A couple of years ago I started to get more into studying 18th and 19th century hand tool woodworking. At the time, I didn’t have a shop, and didn’t have anyplace to put one. During the summer I put cleaned out a section of our goat barn, put up a couple of sawhorses with a solid-core door on top to use as a workbench, and began to play.

Then daughter #5 came along.

Needless to say, babies take up a lot of time, so things were put on hold. Now that she’s a little more capable of entertaining herself, I’m back at it. Unfortunately my barn workshop filled up with stuff again, and the temperature outside is currently about 30 degrees. We’re also on our 3rd Nor’easter of the month, so the snow is a bit deep.

Not to be stopped, though, I began working on the first tool that I really need for my workshop. A good bench. I took over a small 4’ x 5’ section of our laundry room where I can work on the floor preparing stock, at least until it warms up enough to work outside again.

I’ve decided on the Moravian style portable workbench. I really like the design, and the portable aspect appeals to me. As a reenactor of the American Revolutionary War, I also like that it can be documented to the 18th century (outside of New England, unfortunately).

So, over the past few weeks, I’ve been stealing 5 or 10 minutes out of each day to work on gluing up and dimensioning the legs for my bench. Being a Stay at Home Dad, I don’t have much of an income, so pieces are being made from whatever lumber I can find stashed in various places on the property (two barns and a basement that have been filling up with my father-in-law’s “That might be useful someday” collection).

It didn’t take long for my kids to figure out where I’ve been hiding. A few of my daughters have tried their hand at planing. The nice thing about hand tools is that I don’t need to worry as much about them lopping off an arm. My four year-old really enjoyed it. I think I might let her help with mortising when the time comes. She loves anything that she can whack with a mallet.
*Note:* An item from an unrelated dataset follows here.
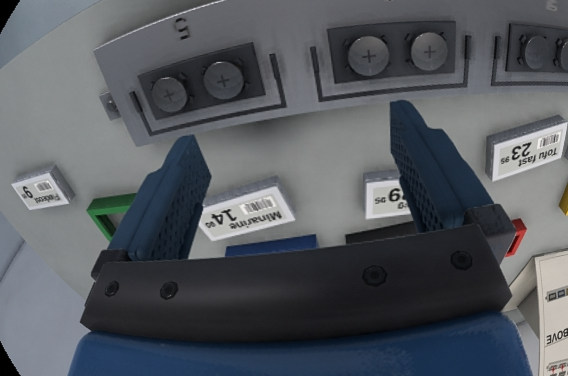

IMG_20180315_104638203IMG_20180310_103914953IMG_20180315_104630643IMG_20180315_104736944IMG_20180315_104625912

-- Elroy



5 comments so far

View Ron Aylor's profile

Ron Aylor

2634 posts in 672 days


#1 posted 03-15-2018 05:30 PM

Good luck with your bench, Elroy … I’ll be following along. Hope you can keep your little helpers busy … LOL!

-- Ron in Lilburn, Georgia.  https://ronaylor.wordpress.com

View ElroyD's profile

ElroyD

82 posts in 612 days


#2 posted 03-15-2018 05:46 PM

For some reason my comments on the photos didn’t come through. My four year-old (the one with the bright blue eyes) did a pretty good job of planing on her own. While taking off small curls she said “This is actually kinda fun.” Then later she looked at her sister and “Girls can do anything that boys can.” :-)

-- Elroy

View Ron Aylor's profile

Ron Aylor

2634 posts in 672 days


#3 posted 03-15-2018 06:48 PM

Looks like you have a few future woodworkers there, Elroy. Teach ‘em while they’re young … good for you!

-- Ron in Lilburn, Georgia.  https://ronaylor.wordpress.com

View Notw's profile

Notw

649 posts in 1778 days


#4 posted 03-15-2018 07:15 PM

I would also say their knees and backs are able to get down and do the planing a lot easier. Look forward to seeing this come together

View Oldtool's profile

Oldtool

2637 posts in 2215 days


#5 posted 05-24-2018 10:15 PM

Cute little helpers, time well spent when you work wood together.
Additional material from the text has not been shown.